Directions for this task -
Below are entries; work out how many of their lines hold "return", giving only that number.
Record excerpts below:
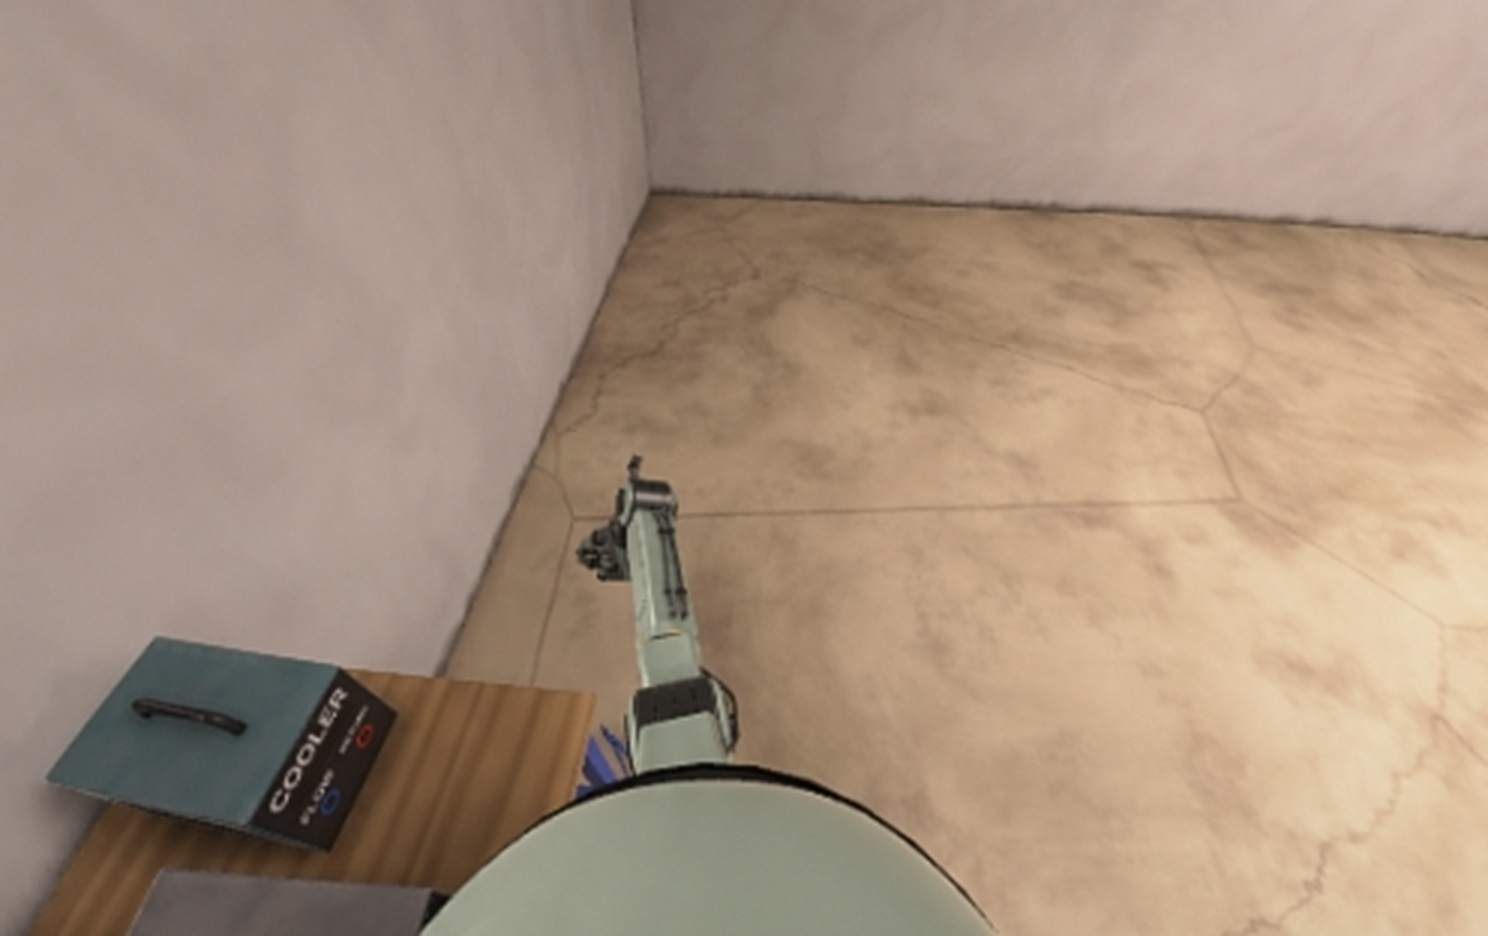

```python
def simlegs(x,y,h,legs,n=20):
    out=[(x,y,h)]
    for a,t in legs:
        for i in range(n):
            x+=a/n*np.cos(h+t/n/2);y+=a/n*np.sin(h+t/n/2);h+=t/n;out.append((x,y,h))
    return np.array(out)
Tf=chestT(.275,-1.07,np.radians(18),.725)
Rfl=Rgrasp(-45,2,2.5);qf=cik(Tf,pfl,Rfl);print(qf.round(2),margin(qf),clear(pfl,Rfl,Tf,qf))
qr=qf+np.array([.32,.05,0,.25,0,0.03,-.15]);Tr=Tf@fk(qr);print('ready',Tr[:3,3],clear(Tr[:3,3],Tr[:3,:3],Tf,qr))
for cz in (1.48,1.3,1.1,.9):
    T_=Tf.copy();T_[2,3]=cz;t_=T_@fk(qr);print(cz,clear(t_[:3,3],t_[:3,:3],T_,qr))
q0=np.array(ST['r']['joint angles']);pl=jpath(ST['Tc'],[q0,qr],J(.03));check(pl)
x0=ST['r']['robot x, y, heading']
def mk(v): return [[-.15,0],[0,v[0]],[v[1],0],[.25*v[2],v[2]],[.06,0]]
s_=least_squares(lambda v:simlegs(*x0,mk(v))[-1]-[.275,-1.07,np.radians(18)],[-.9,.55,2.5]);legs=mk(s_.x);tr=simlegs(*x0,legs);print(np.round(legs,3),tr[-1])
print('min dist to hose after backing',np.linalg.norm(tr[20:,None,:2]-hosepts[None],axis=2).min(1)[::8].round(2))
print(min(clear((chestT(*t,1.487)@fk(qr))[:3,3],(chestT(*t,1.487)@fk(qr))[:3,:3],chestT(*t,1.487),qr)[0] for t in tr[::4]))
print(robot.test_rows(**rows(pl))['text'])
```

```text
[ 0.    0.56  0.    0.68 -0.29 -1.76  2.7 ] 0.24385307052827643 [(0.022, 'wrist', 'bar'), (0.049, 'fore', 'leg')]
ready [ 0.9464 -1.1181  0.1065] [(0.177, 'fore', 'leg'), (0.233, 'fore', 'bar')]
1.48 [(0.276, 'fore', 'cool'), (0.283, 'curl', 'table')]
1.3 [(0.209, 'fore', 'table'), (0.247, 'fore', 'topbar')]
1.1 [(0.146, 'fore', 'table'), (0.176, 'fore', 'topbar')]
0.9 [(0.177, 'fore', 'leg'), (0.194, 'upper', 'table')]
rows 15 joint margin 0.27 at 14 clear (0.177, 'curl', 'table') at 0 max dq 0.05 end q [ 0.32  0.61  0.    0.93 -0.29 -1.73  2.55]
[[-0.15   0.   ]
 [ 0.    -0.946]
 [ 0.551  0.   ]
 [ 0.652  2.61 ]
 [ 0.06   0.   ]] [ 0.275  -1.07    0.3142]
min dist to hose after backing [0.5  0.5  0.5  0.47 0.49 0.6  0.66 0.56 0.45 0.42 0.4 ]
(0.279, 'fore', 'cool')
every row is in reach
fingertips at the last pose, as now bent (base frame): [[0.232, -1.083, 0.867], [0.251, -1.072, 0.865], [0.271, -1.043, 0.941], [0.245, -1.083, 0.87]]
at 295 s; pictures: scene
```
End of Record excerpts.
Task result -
2